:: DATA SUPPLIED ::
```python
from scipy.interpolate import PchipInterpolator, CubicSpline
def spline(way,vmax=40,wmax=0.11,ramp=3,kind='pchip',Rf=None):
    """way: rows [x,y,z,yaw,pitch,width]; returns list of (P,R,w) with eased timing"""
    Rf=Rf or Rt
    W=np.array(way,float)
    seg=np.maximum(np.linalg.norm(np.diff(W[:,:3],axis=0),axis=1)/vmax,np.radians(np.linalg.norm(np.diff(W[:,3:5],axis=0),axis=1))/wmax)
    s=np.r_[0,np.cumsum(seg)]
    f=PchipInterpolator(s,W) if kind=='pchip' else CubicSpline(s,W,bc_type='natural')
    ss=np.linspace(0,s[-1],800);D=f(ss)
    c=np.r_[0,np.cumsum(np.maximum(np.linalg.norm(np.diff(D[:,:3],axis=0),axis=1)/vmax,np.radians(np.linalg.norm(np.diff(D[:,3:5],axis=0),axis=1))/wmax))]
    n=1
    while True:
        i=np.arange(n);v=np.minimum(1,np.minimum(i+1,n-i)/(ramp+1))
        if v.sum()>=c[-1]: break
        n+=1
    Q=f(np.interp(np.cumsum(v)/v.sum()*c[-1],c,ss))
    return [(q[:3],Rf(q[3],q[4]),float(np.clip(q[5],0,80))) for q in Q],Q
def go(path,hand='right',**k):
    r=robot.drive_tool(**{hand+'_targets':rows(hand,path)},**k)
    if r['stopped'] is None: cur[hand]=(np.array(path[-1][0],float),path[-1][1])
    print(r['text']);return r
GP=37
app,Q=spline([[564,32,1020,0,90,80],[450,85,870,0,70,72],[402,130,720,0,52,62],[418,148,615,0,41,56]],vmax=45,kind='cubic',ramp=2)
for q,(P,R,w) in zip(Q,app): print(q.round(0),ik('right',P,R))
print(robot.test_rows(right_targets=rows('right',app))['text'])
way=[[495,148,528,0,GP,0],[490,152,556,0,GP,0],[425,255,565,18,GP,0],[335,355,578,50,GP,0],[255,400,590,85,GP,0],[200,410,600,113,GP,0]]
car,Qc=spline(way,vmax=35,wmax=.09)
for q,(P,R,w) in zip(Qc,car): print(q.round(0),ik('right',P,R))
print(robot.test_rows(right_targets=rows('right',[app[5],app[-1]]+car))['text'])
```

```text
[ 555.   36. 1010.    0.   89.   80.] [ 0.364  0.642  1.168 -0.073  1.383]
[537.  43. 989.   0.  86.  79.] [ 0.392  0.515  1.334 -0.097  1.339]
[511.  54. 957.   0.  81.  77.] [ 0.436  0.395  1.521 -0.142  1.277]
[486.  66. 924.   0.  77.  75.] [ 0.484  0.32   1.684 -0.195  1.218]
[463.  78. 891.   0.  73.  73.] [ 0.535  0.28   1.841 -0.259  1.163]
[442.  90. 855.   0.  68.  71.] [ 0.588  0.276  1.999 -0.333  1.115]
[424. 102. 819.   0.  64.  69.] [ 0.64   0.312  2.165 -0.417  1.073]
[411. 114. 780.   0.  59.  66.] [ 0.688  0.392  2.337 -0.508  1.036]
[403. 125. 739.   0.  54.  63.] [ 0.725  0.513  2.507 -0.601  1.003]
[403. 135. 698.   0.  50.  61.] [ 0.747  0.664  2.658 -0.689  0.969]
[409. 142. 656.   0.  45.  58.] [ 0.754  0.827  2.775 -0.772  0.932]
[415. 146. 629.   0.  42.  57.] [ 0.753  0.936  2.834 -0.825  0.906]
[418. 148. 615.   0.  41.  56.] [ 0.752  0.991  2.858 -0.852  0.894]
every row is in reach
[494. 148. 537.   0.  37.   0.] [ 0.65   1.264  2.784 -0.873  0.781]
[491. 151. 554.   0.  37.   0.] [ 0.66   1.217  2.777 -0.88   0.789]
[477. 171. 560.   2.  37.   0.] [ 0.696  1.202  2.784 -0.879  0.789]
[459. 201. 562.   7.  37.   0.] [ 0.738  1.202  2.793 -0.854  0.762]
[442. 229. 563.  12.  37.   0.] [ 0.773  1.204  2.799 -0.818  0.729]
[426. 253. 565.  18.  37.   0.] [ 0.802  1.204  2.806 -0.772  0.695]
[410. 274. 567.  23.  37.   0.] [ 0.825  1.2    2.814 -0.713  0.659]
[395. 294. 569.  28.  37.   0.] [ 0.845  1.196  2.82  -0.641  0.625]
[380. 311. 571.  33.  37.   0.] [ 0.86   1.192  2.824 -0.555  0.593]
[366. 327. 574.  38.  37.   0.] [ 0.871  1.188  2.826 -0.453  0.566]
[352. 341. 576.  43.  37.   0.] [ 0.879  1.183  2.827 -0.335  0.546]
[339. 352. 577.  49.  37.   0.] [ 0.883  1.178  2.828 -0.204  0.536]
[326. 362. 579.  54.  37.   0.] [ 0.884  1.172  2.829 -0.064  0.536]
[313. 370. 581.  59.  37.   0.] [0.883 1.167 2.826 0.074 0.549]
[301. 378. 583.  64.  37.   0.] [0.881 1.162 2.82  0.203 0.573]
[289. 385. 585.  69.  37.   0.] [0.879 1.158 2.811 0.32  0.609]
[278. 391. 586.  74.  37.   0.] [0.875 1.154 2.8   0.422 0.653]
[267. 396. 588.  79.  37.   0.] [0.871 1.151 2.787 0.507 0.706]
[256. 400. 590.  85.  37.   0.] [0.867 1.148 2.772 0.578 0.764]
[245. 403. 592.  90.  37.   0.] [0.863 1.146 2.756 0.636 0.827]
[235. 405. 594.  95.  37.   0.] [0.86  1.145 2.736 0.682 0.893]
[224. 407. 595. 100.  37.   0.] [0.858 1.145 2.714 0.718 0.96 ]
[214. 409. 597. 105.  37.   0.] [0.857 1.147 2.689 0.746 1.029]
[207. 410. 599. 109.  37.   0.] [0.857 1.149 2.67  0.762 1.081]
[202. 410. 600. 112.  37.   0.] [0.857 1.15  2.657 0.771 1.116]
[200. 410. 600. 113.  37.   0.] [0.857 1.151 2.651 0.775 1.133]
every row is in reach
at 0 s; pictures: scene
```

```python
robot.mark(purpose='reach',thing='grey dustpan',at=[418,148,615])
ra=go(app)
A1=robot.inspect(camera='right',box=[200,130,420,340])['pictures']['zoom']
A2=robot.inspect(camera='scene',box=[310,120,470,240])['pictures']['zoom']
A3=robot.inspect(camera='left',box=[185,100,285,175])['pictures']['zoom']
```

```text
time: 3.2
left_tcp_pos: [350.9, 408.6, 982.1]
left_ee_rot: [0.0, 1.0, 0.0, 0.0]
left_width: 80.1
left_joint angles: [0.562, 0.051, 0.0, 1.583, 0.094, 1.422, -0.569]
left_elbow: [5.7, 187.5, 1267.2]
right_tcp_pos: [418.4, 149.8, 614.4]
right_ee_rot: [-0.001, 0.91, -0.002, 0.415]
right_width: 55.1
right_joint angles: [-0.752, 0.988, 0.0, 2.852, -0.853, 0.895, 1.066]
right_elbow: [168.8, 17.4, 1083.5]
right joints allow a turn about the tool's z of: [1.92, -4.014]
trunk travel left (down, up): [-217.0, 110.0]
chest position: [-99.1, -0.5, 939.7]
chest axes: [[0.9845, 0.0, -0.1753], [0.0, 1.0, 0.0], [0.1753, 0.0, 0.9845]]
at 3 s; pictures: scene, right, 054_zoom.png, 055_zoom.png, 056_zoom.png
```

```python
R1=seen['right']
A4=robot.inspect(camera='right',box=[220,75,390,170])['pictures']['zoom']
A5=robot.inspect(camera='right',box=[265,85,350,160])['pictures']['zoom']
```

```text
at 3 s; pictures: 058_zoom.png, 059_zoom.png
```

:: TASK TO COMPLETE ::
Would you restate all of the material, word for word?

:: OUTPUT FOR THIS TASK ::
```python
from scipy.interpolate import PchipInterpolator, CubicSpline
def spline(way,vmax=40,wmax=0.11,ramp=3,kind='pchip',Rf=None):
    """way: rows [x,y,z,yaw,pitch,width]; returns list of (P,R,w) with eased timing"""
    Rf=Rf or Rt
    W=np.array(way,float)
    seg=np.maximum(np.linalg.norm(np.diff(W[:,:3],axis=0),axis=1)/vmax,np.radians(np.linalg.norm(np.diff(W[:,3:5],axis=0),axis=1))/wmax)
    s=np.r_[0,np.cumsum(seg)]
    f=PchipInterpolator(s,W) if kind=='pchip' else CubicSpline(s,W,bc_type='natural')
    ss=np.linspace(0,s[-1],800);D=f(ss)
    c=np.r_[0,np.cumsum(np.maximum(np.linalg.norm(np.diff(D[:,:3],axis=0),axis=1)/vmax,np.radians(np.linalg.norm(np.diff(D[:,3:5],axis=0),axis=1))/wmax))]
    n=1
    while True:
        i=np.arange(n);v=np.minimum(1,np.minimum(i+1,n-i)/(ramp+1))
        if v.sum()>=c[-1]: break
        n+=1
    Q=f(np.interp(np.cumsum(v)/v.sum()*c[-1],c,ss))
    return [(q[:3],Rf(q[3],q[4]),float(np.clip(q[5],0,80))) for q in Q],Q
def go(path,hand='right',**k):
    r=robot.drive_tool(**{hand+'_targets':rows(hand,path)},**k)
    if r['stopped'] is None: cur[hand]=(np.array(path[-1][0],float),path[-1][1])
    print(r['text']);return r
GP=37
app,Q=spline([[564,32,1020,0,90,80],[450,85,870,0,70,72],[402,130,720,0,52,62],[418,148,615,0,41,56]],vmax=45,kind='cubic',ramp=2)
for q,(P,R,w) in zip(Q,app): print(q.round(0),ik('right',P,R))
print(robot.test_rows(right_targets=rows('right',app))['text'])
way=[[495,148,528,0,GP,0],[490,152,556,0,GP,0],[425,255,565,18,GP,0],[335,355,578,50,GP,0],[255,400,590,85,GP,0],[200,410,600,113,GP,0]]
car,Qc=spline(way,vmax=35,wmax=.09)
for q,(P,R,w) in zip(Qc,car): print(q.round(0),ik('right',P,R))
print(robot.test_rows(right_targets=rows('right',[app[5],app[-1]]+car))['text'])
```

```text
[ 555.   36. 1010.    0.   89.   80.] [ 0.364  0.642  1.168 -0.073  1.383]
[537.  43. 989.   0.  86.  79.] [ 0.392  0.515  1.334 -0.097  1.339]
[511.  54. 957.   0.  81.  77.] [ 0.436  0.395  1.521 -0.142  1.277]
[486.  66. 924.   0.  77.  75.] [ 0.484  0.32   1.684 -0.195  1.218]
[463.  78. 891.   0.  73.  73.] [ 0.535  0.28   1.841 -0.259  1.163]
[442.  90. 855.   0.  68.  71.] [ 0.588  0.276  1.999 -0.333  1.115]
[424. 102. 819.   0.  64.  69.] [ 0.64   0.312  2.165 -0.417  1.073]
[411. 114. 780.   0.  59.  66.] [ 0.688  0.392  2.337 -0.508  1.036]
[403. 125. 739.   0.  54.  63.] [ 0.725  0.513  2.507 -0.601  1.003]
[403. 135. 698.   0.  50.  61.] [ 0.747  0.664  2.658 -0.689  0.969]
[409. 142. 656.   0.  45.  58.] [ 0.754  0.827  2.775 -0.772  0.932]
[415. 146. 629.   0.  42.  57.] [ 0.753  0.936  2.834 -0.825  0.906]
[418. 148. 615.   0.  41.  56.] [ 0.752  0.991  2.858 -0.852  0.894]
every row is in reach
[494. 148. 537.   0.  37.   0.] [ 0.65   1.264  2.784 -0.873  0.781]
[491. 151. 554.   0.  37.   0.] [ 0.66   1.217  2.777 -0.88   0.789]
[477. 171. 560.   2.  37.   0.] [ 0.696  1.202  2.784 -0.879  0.789]
[459. 201. 562.   7.  37.   0.] [ 0.738  1.202  2.793 -0.854  0.762]
[442. 229. 563.  12.  37.   0.] [ 0.773  1.204  2.799 -0.818  0.729]
[426. 253. 565.  18.  37.   0.] [ 0.802  1.204  2.806 -0.772  0.695]
[410. 274. 567.  23.  37.   0.] [ 0.825  1.2    2.814 -0.713  0.659]
[395. 294. 569.  28.  37.   0.] [ 0.845  1.196  2.82  -0.641  0.625]
[380. 311. 571.  33.  37.   0.] [ 0.86   1.192  2.824 -0.555  0.593]
[366. 327. 574.  38.  37.   0.] [ 0.871  1.188  2.826 -0.453  0.566]
[352. 341. 576.  43.  37.   0.] [ 0.879  1.183  2.827 -0.335  0.546]
[339. 352. 577.  49.  37.   0.] [ 0.883  1.178  2.828 -0.204  0.536]
[326. 362. 579.  54.  37.   0.] [ 0.884  1.172  2.829 -0.064  0.536]
[313. 370. 581.  59.  37.   0.] [0.883 1.167 2.826 0.074 0.549]
[301. 378. 583.  64.  37.   0.] [0.881 1.162 2.82  0.203 0.573]
[289. 385. 585.  69.  37.   0.] [0.879 1.158 2.811 0.32  0.609]
[278. 391. 586.  74.  37.   0.] [0.875 1.154 2.8   0.422 0.653]
[267. 396. 588.  79.  37.   0.] [0.871 1.151 2.787 0.507 0.706]
[256. 400. 590.  85.  37.   0.] [0.867 1.148 2.772 0.578 0.764]
[245. 403. 592.  90.  37.   0.] [0.863 1.146 2.756 0.636 0.827]
[235. 405. 594.  95.  37.   0.] [0.86  1.145 2.736 0.682 0.893]
[224. 407. 595. 100.  37.   0.] [0.858 1.145 2.714 0.718 0.96 ]
[214. 409. 597. 105.  37.   0.] [0.857 1.147 2.689 0.746 1.029]
[207. 410. 599. 109.  37.   0.] [0.857 1.149 2.67  0.762 1.081]
[202. 410. 600. 112.  37.   0.] [0.857 1.15  2.657 0.771 1.116]
[200. 410. 600. 113.  37.   0.] [0.857 1.151 2.651 0.775 1.133]
every row is in reach
at 0 s; pictures: scene
```

```python
robot.mark(purpose='reach',thing='grey dustpan',at=[418,148,615])
ra=go(app)
A1=robot.inspect(camera='right',box=[200,130,420,340])['pictures']['zoom']
A2=robot.inspect(camera='scene',box=[310,120,470,240])['pictures']['zoom']
A3=robot.inspect(camera='left',box=[185,100,285,175])['pictures']['zoom']
```

```text
time: 3.2
left_tcp_pos: [350.9, 408.6, 982.1]
left_ee_rot: [0.0, 1.0, 0.0, 0.0]
left_width: 80.1
left_joint angles: [0.562, 0.051, 0.0, 1.583, 0.094, 1.422, -0.569]
left_elbow: [5.7, 187.5, 1267.2]
right_tcp_pos: [418.4, 149.8, 614.4]
right_ee_rot: [-0.001, 0.91, -0.002, 0.415]
right_width: 55.1
right_joint angles: [-0.752, 0.988, 0.0, 2.852, -0.853, 0.895, 1.066]
right_elbow: [168.8, 17.4, 1083.5]
right joints allow a turn about the tool's z of: [1.92, -4.014]
trunk travel left (down, up): [-217.0, 110.0]
chest position: [-99.1, -0.5, 939.7]
chest axes: [[0.9845, 0.0, -0.1753], [0.0, 1.0, 0.0], [0.1753, 0.0, 0.9845]]
at 3 s; pictures: scene, right, 054_zoom.png, 055_zoom.png, 056_zoom.png
```

```python
R1=seen['right']
A4=robot.inspect(camera='right',box=[220,75,390,170])['pictures']['zoom']
A5=robot.inspect(camera='right',box=[265,85,350,160])['pictures']['zoom']
```

```text
at 3 s; pictures: 058_zoom.png, 059_zoom.png
```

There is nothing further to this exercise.